Don’t let seniors’ care become a private equity money maker

Posted on February 22, 2017 in Child & Family Policy Context

TheStar.com – Opinion/Commentary – Allowing the growth of a private equity service delivery model in Canada will undermine the federal government’s stated priority of building a high-quality sustainable system of community-based care for seniors.
Feb. 22, 2017.   By MARGARET MCGREGOR, LISA RONALD

Late last year, a large transnational insurance company, Anbang, announced its intention to purchase a majority interest in Retirement Concepts, a Canadian for-profit nursing home chain. Retirement Concepts currently receives funding from a number of provincial governments to provide nursing home care, and is the highest billing provider of assisted-living and residential care services in British Columbia.

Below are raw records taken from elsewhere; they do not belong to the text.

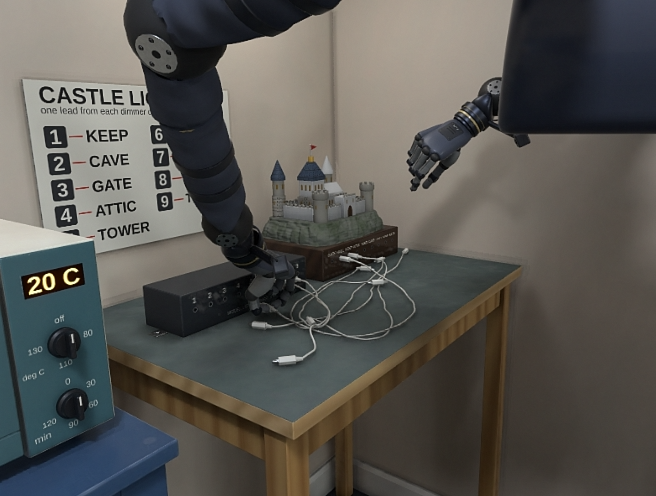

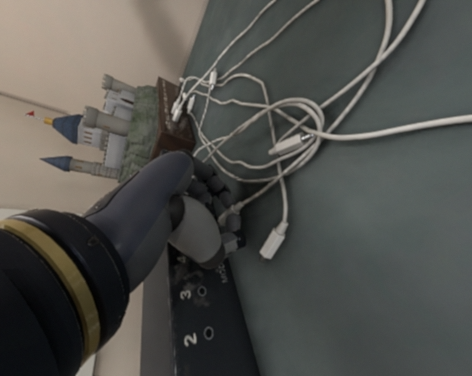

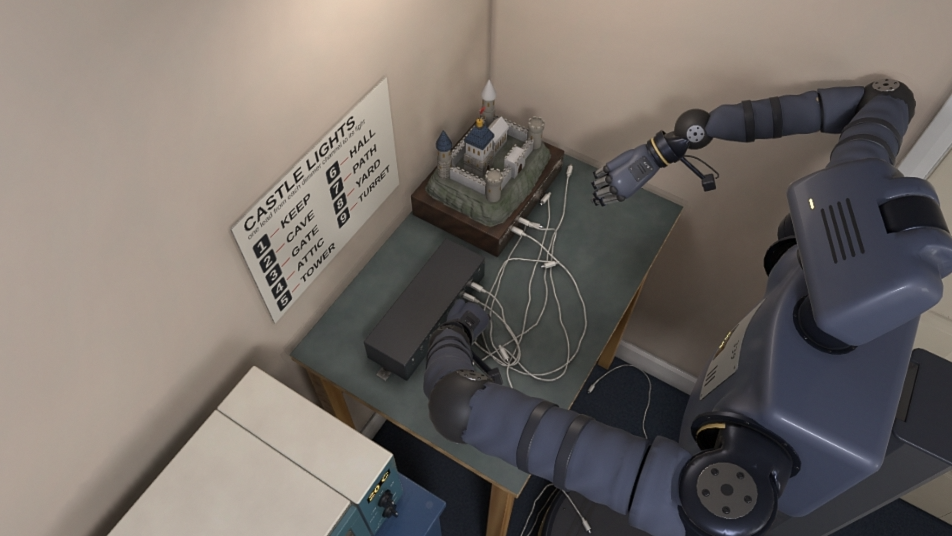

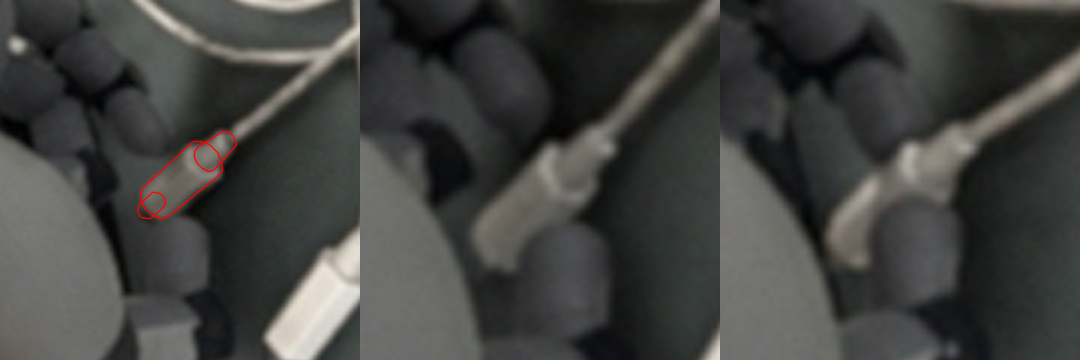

The proposal is now awaiting approval by the federal government — and it is concerning for a number of reasons.

Firstly, the transaction appears to be part of a trend for private investment companies to purchase properties that generate profits by leasing the property back to a second private for-profit operator. In this case, the likely scenario is that Anbang will lease the property back to Retirement Concepts, the previous private for-profit owner, who will continue to provide the services.

Why do this?

Research shows that the typical business model for such arrangements is associated with offering a high return on capital and maximizing cash extraction. The property assets owned by the private equity firm are separated from the daily operations of providing resident care. The former builds-in high shareholder returns through a number of strategies, including requiring the daily operating business to pay burdensome debt and rent payments.

Some companies have gone bankrupt as a result, leaving residents and families in the lurch — and obscure relationships among multiple companies can make it very difficult to pin down responsibility when things go wrong.

In the U.K., such a lease arrangement became so costly that when the government refused a request from the operator to help pay for these increasing costs, the Southern Cross chain of 750 publicly funded for-profit-owned homes declared bankruptcy. This left residents and families with great uncertainty and governments facing public scandal.

Allowing the growth of a private equity service delivery model in Canada will undermine the federal government’s stated priority of building a high-quality sustainable system of community-based care for seniors.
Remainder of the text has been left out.